Mitten in den Sommer kracht die „Delta“-Welle, die durch eine Durchimpfungsrate von rund 50 Prozent (gemessen an der Bevölkerung ab Zwölf) zu einem großen, aber noch nicht zum größtmöglichen Teil relativiert wird. Das Prognosekonsortium des Gesundheitsministeriums geht davon aus, dass nach den bestätigten Infektionen ausgehend von einem sehr niedrigen Niveau auch die Fallzahlen in den Spitälern wieder steigen werden.

Laut Belagsprognose für die Normalpflege könnten Ende Juli etwa 150 Corona-Patientinnen und -Patienten stationär behandelt werden müssen. Im Laufe von zwei Wochen würde sich ihre Zahl damit verdopplen.

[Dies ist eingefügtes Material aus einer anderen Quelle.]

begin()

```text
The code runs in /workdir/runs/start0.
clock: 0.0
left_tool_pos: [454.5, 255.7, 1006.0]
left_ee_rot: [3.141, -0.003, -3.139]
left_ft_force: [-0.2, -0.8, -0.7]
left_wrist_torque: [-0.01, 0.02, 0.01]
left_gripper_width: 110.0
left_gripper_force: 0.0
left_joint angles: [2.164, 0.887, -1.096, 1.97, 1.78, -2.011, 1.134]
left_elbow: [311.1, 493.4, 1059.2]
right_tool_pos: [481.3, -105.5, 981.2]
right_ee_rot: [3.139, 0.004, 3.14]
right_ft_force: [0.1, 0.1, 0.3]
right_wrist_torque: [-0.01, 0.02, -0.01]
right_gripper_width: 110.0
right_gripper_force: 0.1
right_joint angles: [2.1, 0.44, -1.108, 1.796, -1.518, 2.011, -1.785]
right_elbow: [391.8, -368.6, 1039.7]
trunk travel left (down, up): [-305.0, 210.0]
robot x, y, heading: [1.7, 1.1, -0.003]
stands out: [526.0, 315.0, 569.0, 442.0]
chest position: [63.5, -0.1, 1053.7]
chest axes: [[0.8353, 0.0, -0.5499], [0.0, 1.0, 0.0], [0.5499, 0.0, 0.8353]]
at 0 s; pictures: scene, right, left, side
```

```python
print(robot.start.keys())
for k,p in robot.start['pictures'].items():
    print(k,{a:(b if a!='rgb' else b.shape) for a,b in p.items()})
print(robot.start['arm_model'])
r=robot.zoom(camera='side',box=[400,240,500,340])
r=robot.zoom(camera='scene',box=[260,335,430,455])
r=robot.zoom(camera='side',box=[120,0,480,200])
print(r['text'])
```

Gut die Hälfte der Patientinnen und Patienten dürfte auf Wien entfallen, wo auch die meisten Neuinfektionen festgestellt werden.

Zeitversetzt und jedenfalls vorerst moderat wird nach Einschätzung des Prognosekonsortiums die Entwicklung auf den Intensivstationen ausfallen. Hier geht es von einem Anstieg erst ab kommender Woche aus; bis in zwei Wochen könnte die Zahl der Patientinnen und Patienten um knapp ein Viertel auf 47 zugenommen haben. Hier könnten dann fast zwei Drittel der Fälle auf Wien entfallen.